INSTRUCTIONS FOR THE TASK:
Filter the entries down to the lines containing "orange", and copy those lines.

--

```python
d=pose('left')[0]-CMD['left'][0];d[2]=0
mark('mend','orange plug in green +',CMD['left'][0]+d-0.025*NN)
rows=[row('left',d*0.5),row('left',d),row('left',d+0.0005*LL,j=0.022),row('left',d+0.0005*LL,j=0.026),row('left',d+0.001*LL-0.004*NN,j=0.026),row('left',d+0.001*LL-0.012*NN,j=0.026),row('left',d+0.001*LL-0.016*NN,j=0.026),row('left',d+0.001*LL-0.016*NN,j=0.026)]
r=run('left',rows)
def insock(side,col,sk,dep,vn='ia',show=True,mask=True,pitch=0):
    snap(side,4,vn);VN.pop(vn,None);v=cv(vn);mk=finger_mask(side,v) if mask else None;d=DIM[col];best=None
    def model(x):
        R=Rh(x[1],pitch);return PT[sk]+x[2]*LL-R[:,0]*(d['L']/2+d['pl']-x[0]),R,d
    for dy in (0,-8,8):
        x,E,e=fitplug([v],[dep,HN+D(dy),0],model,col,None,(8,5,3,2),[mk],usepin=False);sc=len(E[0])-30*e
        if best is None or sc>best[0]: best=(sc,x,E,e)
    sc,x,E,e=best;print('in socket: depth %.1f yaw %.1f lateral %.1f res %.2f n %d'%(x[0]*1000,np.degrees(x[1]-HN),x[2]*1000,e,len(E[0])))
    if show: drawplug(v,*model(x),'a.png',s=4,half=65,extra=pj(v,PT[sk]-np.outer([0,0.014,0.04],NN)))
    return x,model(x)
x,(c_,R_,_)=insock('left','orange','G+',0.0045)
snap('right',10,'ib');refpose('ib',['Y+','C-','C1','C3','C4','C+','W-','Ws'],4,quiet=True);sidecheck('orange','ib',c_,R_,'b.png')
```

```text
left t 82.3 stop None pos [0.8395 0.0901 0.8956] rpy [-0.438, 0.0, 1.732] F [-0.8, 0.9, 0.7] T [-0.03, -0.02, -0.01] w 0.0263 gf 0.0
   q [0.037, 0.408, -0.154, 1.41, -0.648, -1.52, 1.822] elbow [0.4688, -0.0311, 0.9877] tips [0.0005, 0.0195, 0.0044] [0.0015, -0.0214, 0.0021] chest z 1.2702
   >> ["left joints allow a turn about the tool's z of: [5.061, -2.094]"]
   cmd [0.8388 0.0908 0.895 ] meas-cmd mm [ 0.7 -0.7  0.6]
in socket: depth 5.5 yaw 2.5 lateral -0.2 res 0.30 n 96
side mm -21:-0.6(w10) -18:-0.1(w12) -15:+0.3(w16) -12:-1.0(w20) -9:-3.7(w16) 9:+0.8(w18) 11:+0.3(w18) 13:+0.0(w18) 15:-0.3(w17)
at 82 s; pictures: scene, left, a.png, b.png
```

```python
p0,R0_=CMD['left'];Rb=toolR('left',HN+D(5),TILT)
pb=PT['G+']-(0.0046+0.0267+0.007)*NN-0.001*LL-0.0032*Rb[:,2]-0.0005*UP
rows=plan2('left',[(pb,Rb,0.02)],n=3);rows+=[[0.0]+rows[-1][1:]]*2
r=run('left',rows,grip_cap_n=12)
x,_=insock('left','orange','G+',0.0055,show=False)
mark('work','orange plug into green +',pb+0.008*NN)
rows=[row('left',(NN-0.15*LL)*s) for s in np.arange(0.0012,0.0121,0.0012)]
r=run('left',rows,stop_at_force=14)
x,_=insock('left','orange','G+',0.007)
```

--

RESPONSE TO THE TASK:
mark('mend','orange plug in green +',CMD['left'][0]+d-0.025*NN)
x,(c_,R_,_)=insock('left','orange','G+',0.0045)
snap('right',10,'ib');refpose('ib',['Y+','C-','C1','C3','C4','C+','W-','Ws'],4,quiet=True);sidecheck('orange','ib',c_,R_,'b.png')
x,_=insock('left','orange','G+',0.0055,show=False)
mark('work','orange plug into green +',pb+0.008*NN)
x,_=insock('left','orange','G+',0.007)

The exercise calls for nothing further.